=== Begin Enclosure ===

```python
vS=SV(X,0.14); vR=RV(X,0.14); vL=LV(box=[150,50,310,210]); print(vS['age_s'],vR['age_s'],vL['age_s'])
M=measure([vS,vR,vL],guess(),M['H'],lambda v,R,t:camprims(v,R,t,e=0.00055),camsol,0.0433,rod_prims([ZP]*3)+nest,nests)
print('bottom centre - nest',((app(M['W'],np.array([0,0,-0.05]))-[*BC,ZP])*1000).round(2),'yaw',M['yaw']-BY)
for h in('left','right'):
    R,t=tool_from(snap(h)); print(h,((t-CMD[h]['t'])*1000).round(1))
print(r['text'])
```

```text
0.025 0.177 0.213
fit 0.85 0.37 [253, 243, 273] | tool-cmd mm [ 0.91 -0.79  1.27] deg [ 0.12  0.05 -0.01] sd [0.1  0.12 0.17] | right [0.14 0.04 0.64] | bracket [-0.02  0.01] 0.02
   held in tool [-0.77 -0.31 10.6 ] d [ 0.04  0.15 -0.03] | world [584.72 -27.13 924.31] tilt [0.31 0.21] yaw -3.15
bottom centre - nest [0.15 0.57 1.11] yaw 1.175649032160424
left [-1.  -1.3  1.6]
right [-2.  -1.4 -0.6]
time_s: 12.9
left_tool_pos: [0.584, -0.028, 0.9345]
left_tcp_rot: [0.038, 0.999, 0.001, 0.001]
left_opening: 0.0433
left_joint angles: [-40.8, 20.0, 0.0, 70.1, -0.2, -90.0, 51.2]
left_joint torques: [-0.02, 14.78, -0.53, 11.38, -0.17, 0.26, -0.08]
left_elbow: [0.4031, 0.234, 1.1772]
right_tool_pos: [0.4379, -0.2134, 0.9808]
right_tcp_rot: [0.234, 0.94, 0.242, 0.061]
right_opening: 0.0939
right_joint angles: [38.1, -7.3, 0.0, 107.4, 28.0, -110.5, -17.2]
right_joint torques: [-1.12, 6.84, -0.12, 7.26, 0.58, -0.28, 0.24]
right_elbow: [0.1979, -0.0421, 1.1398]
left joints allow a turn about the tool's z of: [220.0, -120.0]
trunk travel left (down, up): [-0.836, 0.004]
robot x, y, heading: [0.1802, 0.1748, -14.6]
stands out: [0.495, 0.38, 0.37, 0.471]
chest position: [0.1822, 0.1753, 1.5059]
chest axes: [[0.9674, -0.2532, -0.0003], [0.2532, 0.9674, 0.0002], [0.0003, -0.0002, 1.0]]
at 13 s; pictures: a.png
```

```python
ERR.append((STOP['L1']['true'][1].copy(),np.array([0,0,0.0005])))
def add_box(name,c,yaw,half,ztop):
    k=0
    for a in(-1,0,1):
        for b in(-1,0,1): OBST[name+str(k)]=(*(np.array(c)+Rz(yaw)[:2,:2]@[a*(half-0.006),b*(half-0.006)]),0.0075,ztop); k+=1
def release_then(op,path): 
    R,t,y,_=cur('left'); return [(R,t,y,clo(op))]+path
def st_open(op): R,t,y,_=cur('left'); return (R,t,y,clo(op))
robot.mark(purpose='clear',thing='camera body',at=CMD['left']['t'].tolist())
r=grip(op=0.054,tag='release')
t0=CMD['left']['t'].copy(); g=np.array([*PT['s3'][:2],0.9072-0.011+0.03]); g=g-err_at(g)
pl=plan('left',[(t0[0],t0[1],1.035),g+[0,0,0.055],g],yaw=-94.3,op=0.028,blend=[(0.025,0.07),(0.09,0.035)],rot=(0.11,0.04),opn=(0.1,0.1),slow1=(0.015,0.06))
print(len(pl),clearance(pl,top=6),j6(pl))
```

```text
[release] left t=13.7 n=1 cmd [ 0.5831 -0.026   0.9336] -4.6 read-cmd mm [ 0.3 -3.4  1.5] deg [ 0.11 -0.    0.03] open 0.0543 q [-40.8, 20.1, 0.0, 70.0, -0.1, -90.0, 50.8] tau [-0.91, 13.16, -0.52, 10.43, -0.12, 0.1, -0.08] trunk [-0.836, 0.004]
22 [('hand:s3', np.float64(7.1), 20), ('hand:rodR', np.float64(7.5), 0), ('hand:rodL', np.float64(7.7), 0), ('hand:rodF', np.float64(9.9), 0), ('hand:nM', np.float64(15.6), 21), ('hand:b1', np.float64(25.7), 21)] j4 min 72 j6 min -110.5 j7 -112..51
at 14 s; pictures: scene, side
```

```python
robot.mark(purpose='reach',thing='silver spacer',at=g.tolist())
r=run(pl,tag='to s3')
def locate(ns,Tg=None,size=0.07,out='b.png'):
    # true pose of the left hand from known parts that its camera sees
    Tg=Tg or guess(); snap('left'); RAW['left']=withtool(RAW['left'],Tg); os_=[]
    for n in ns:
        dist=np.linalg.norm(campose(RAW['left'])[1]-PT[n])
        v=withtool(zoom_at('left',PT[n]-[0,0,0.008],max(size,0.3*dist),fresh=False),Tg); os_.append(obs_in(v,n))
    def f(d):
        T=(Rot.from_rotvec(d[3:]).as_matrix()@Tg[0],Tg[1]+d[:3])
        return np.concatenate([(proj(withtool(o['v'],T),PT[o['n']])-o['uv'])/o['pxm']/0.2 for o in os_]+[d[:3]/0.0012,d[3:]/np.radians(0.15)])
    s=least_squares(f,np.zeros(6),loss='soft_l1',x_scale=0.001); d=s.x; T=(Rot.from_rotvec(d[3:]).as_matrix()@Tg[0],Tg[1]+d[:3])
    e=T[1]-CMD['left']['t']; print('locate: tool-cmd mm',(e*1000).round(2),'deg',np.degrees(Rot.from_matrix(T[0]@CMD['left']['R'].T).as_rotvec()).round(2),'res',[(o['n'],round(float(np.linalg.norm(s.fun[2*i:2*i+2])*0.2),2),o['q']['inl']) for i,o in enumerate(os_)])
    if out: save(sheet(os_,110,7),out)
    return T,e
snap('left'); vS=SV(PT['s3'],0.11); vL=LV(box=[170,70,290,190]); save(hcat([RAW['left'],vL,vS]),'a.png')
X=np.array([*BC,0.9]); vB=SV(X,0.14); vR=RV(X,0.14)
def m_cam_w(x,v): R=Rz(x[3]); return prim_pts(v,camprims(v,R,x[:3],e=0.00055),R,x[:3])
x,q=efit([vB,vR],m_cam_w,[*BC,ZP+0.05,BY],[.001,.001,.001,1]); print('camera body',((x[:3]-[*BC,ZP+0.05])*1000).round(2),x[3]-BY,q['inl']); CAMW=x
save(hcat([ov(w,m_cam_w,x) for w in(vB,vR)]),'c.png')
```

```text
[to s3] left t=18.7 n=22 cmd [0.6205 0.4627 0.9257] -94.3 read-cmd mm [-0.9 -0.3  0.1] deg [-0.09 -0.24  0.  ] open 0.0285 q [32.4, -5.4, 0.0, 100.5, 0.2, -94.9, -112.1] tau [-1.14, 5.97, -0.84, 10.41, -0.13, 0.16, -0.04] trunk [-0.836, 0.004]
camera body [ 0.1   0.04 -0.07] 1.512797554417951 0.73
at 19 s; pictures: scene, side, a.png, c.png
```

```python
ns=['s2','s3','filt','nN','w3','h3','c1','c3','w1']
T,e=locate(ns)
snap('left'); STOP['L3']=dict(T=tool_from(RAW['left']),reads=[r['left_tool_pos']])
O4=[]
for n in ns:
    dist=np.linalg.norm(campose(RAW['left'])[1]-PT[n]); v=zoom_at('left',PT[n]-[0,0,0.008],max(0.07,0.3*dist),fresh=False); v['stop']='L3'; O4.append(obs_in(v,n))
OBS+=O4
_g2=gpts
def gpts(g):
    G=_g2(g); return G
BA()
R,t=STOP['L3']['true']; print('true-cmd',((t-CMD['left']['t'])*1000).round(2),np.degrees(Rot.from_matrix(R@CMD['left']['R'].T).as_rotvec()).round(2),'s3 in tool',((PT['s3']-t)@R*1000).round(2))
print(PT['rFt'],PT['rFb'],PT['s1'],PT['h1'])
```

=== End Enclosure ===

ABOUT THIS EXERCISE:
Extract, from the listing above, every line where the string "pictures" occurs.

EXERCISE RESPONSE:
at 13 s; pictures: a.png
at 14 s; pictures: scene, side
at 19 s; pictures: scene, side, a.png, c.png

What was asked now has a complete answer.